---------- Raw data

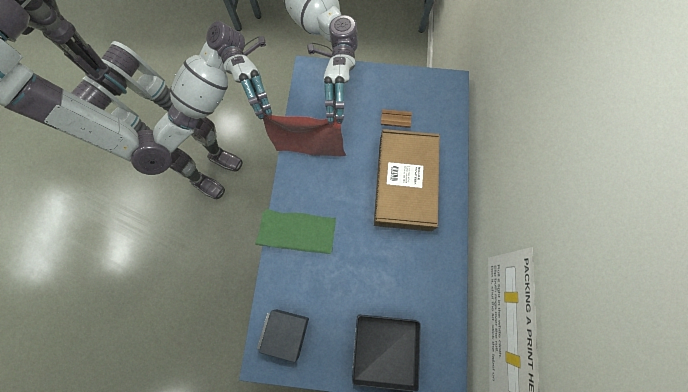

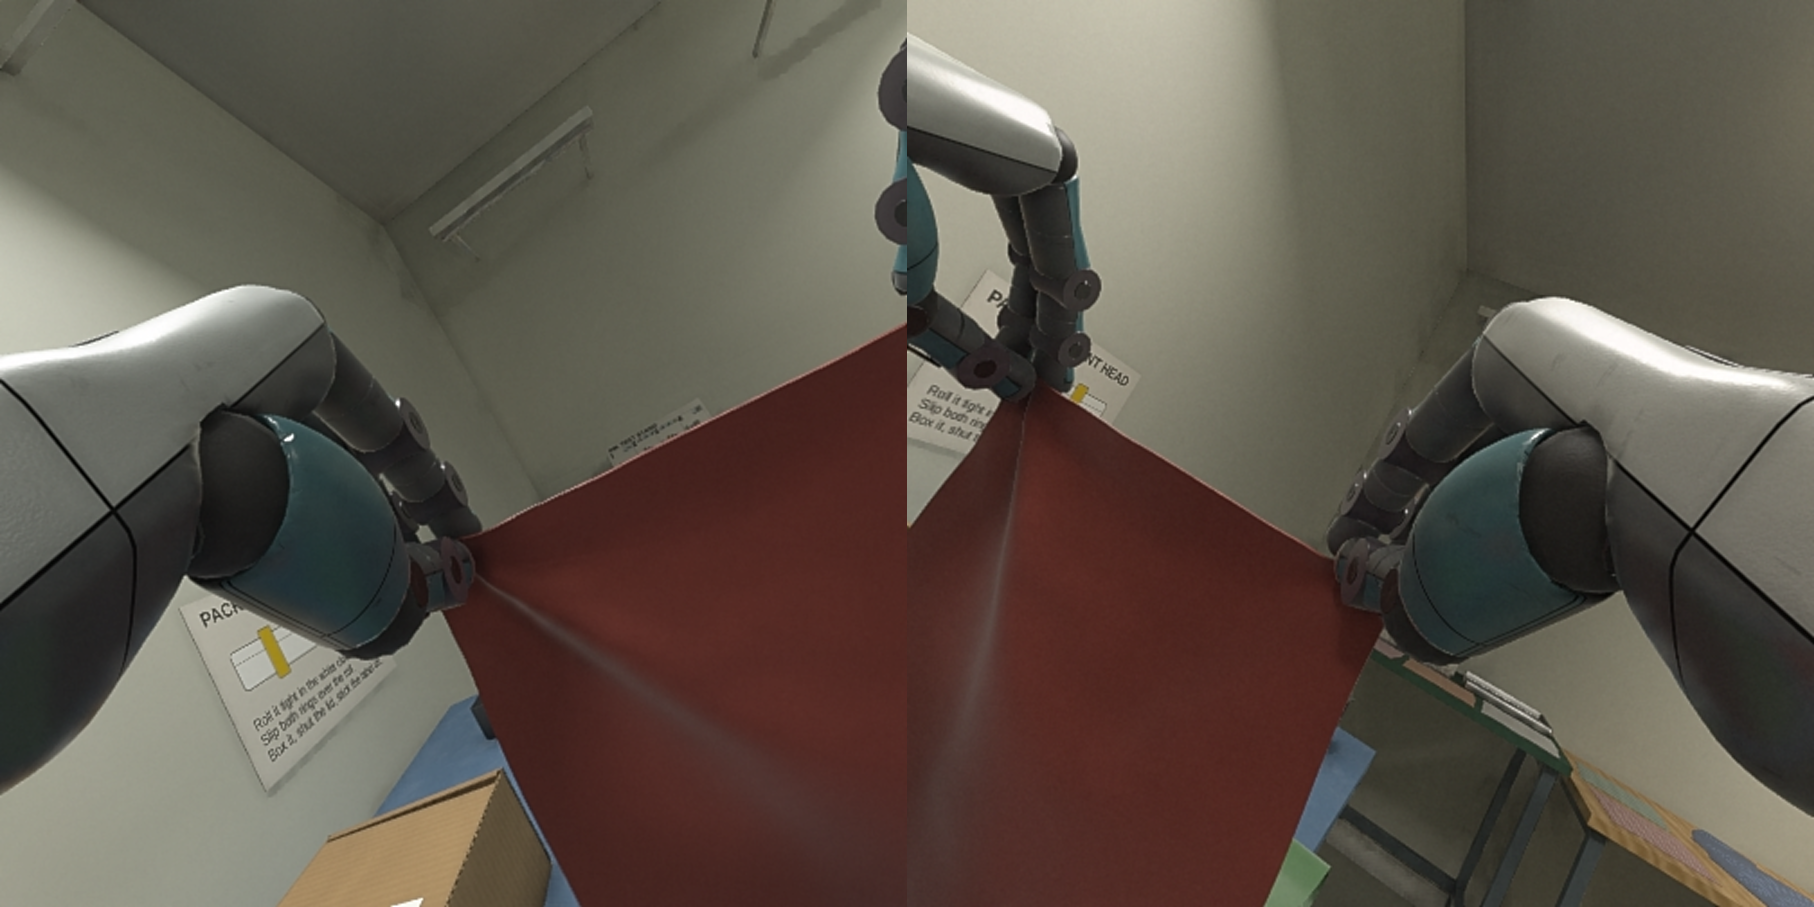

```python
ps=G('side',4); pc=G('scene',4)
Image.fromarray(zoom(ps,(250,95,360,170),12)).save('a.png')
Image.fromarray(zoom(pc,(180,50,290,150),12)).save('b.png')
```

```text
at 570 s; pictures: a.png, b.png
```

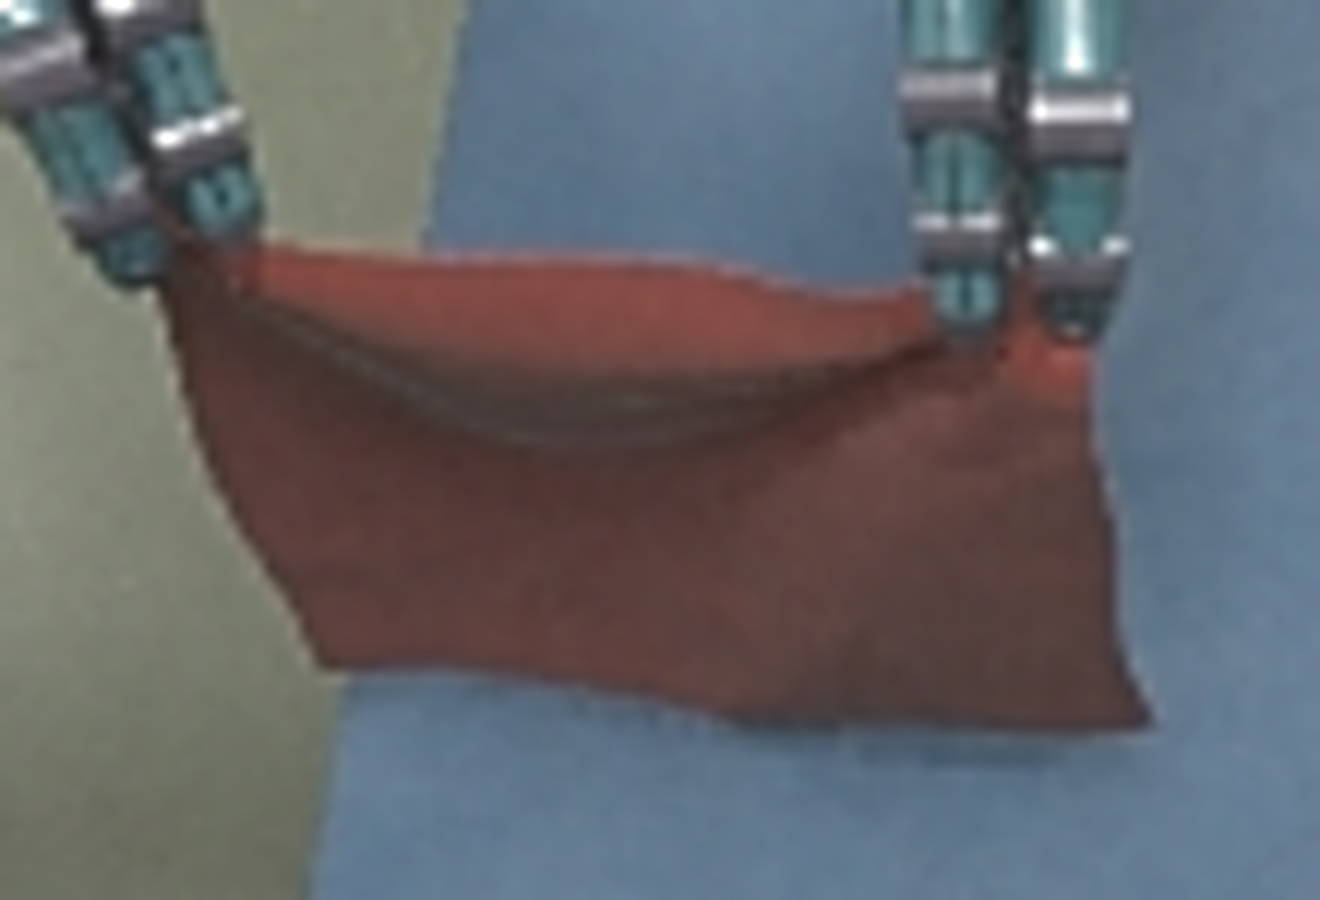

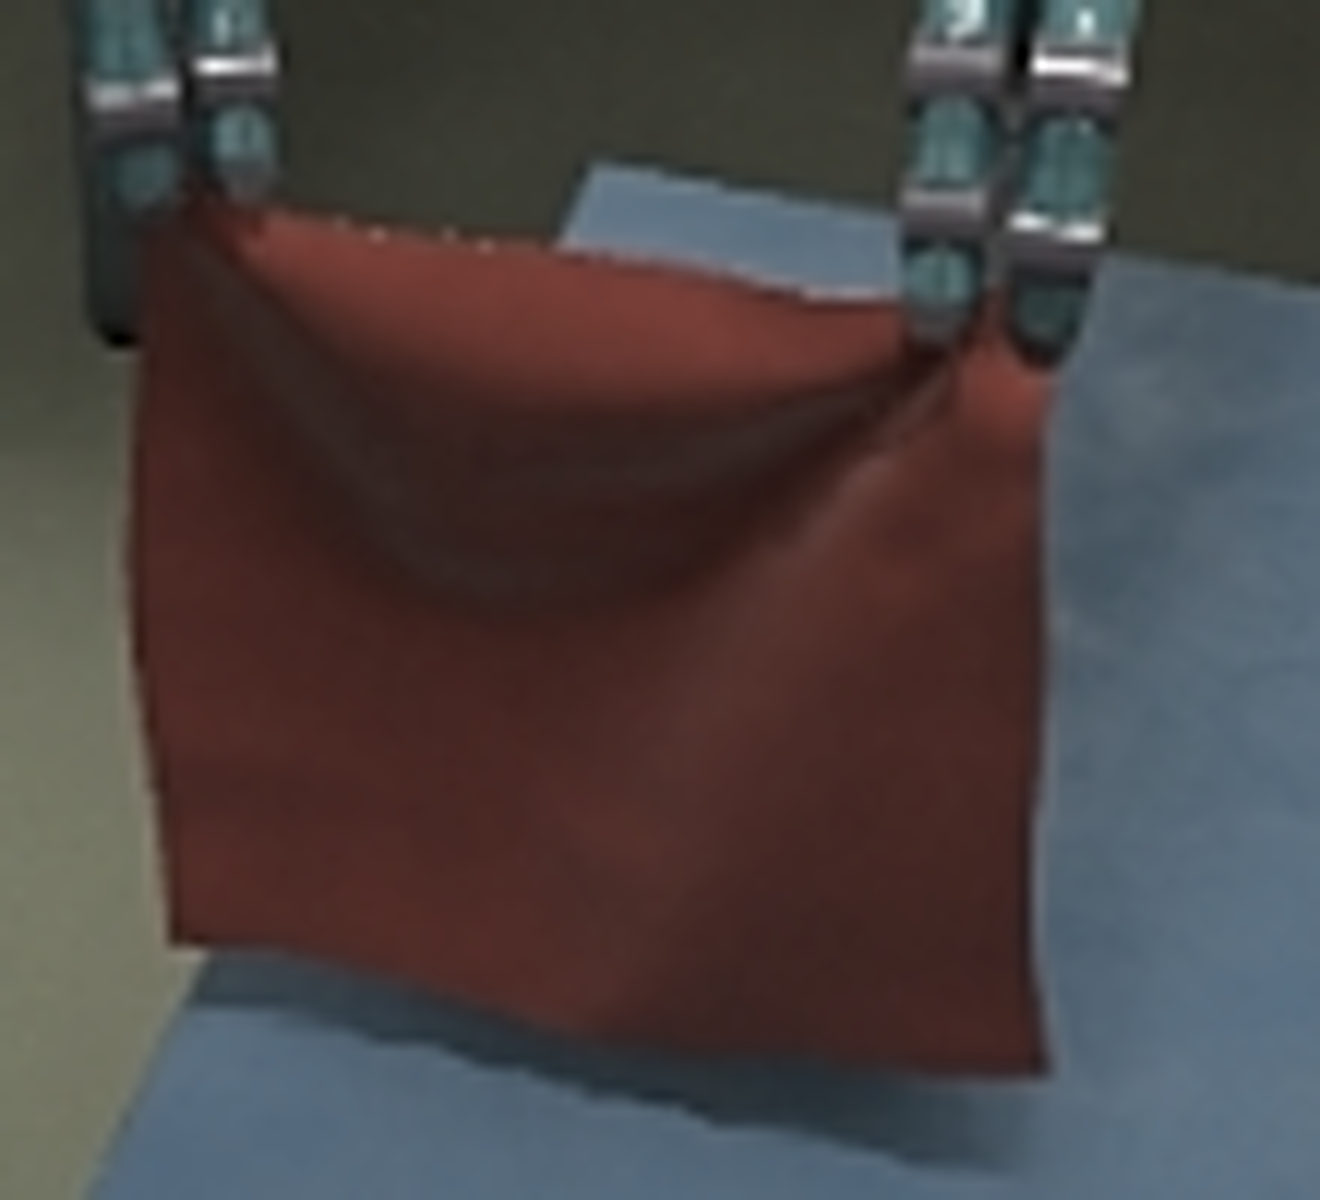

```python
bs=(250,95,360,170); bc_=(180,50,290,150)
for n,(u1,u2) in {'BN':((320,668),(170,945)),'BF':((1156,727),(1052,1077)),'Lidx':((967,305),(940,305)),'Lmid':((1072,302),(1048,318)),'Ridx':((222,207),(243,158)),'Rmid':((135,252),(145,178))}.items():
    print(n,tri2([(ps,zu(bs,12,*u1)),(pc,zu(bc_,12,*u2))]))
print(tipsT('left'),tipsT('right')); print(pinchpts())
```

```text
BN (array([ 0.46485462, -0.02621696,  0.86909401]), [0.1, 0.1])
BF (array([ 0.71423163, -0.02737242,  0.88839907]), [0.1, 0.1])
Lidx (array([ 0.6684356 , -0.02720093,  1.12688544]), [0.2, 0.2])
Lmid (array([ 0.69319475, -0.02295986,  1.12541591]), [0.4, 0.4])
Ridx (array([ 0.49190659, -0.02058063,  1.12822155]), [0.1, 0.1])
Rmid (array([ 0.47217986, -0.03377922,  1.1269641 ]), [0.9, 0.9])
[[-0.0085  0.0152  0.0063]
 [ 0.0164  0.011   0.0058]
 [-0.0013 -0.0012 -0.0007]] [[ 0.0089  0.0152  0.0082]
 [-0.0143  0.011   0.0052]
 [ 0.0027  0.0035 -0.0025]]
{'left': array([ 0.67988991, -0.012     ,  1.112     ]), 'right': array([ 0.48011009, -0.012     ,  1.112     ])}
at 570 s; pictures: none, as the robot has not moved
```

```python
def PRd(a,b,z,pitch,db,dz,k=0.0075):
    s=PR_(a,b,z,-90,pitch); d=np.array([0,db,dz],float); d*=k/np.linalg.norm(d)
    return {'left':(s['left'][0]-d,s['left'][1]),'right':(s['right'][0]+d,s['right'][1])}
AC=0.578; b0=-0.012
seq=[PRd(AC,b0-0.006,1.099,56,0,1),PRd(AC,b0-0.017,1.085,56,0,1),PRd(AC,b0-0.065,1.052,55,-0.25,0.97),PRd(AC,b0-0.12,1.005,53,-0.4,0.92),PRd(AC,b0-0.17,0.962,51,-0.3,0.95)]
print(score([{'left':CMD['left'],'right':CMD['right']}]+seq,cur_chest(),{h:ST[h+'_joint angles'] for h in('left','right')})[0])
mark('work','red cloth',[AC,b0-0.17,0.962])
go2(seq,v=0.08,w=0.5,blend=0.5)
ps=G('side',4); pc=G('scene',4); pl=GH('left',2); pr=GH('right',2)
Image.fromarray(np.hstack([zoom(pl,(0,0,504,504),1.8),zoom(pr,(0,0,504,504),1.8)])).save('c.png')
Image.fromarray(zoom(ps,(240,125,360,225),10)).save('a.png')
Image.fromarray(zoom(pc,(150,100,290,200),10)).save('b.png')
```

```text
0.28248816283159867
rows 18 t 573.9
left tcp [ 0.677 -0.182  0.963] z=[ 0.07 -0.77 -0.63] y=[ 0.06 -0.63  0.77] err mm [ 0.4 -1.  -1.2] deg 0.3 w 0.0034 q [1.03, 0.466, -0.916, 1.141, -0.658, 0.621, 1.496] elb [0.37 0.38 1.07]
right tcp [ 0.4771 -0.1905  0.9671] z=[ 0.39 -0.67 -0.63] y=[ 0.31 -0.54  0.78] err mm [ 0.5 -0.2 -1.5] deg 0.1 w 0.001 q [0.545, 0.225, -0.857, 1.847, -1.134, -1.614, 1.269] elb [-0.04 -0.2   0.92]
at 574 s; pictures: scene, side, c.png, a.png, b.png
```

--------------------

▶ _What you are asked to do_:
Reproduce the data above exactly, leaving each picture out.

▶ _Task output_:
```python
ps=G('side',4); pc=G('scene',4)
Image.fromarray(zoom(ps,(250,95,360,170),12)).save('a.png')
Image.fromarray(zoom(pc,(180,50,290,150),12)).save('b.png')
```

```text
at 570 s; pictures: a.png, b.png
```



```python
bs=(250,95,360,170); bc_=(180,50,290,150)
for n,(u1,u2) in {'BN':((320,668),(170,945)),'BF':((1156,727),(1052,1077)),'Lidx':((967,305),(940,305)),'Lmid':((1072,302),(1048,318)),'Ridx':((222,207),(243,158)),'Rmid':((135,252),(145,178))}.items():
    print(n,tri2([(ps,zu(bs,12,*u1)),(pc,zu(bc_,12,*u2))]))
print(tipsT('left'),tipsT('right')); print(pinchpts())
```

```text
BN (array([ 0.46485462, -0.02621696,  0.86909401]), [0.1, 0.1])
BF (array([ 0.71423163, -0.02737242,  0.88839907]), [0.1, 0.1])
Lidx (array([ 0.6684356 , -0.02720093,  1.12688544]), [0.2, 0.2])
Lmid (array([ 0.69319475, -0.02295986,  1.12541591]), [0.4, 0.4])
Ridx (array([ 0.49190659, -0.02058063,  1.12822155]), [0.1, 0.1])
Rmid (array([ 0.47217986, -0.03377922,  1.1269641 ]), [0.9, 0.9])
[[-0.0085  0.0152  0.0063]
 [ 0.0164  0.011   0.0058]
 [-0.0013 -0.0012 -0.0007]] [[ 0.0089  0.0152  0.0082]
 [-0.0143  0.011   0.0052]
 [ 0.0027  0.0035 -0.0025]]
{'left': array([ 0.67988991, -0.012     ,  1.112     ]), 'right': array([ 0.48011009, -0.012     ,  1.112     ])}
at 570 s; pictures: none, as the robot has not moved
```

```python
def PRd(a,b,z,pitch,db,dz,k=0.0075):
    s=PR_(a,b,z,-90,pitch); d=np.array([0,db,dz],float); d*=k/np.linalg.norm(d)
    return {'left':(s['left'][0]-d,s['left'][1]),'right':(s['right'][0]+d,s['right'][1])}
AC=0.578; b0=-0.012
seq=[PRd(AC,b0-0.006,1.099,56,0,1),PRd(AC,b0-0.017,1.085,56,0,1),PRd(AC,b0-0.065,1.052,55,-0.25,0.97),PRd(AC,b0-0.12,1.005,53,-0.4,0.92),PRd(AC,b0-0.17,0.962,51,-0.3,0.95)]
print(score([{'left':CMD['left'],'right':CMD['right']}]+seq,cur_chest(),{h:ST[h+'_joint angles'] for h in('left','right')})[0])
mark('work','red cloth',[AC,b0-0.17,0.962])
go2(seq,v=0.08,w=0.5,blend=0.5)
ps=G('side',4); pc=G('scene',4); pl=GH('left',2); pr=GH('right',2)
Image.fromarray(np.hstack([zoom(pl,(0,0,504,504),1.8),zoom(pr,(0,0,504,504),1.8)])).save('c.png')
Image.fromarray(zoom(ps,(240,125,360,225),10)).save('a.png')
Image.fromarray(zoom(pc,(150,100,290,200),10)).save('b.png')
```

```text
0.28248816283159867
rows 18 t 573.9
left tcp [ 0.677 -0.182  0.963] z=[ 0.07 -0.77 -0.63] y=[ 0.06 -0.63  0.77] err mm [ 0.4 -1.  -1.2] deg 0.3 w 0.0034 q [1.03, 0.466, -0.916, 1.141, -0.658, 0.621, 1.496] elb [0.37 0.38 1.07]
right tcp [ 0.4771 -0.1905  0.9671] z=[ 0.39 -0.67 -0.63] y=[ 0.31 -0.54  0.78] err mm [ 0.5 -0.2 -1.5] deg 0.1 w 0.001 q [0.545, 0.225, -0.857, 1.847, -1.134, -1.614, 1.269] elb [-0.04 -0.2   0.92]
at 574 s; pictures: scene, side, c.png, a.png, b.png
```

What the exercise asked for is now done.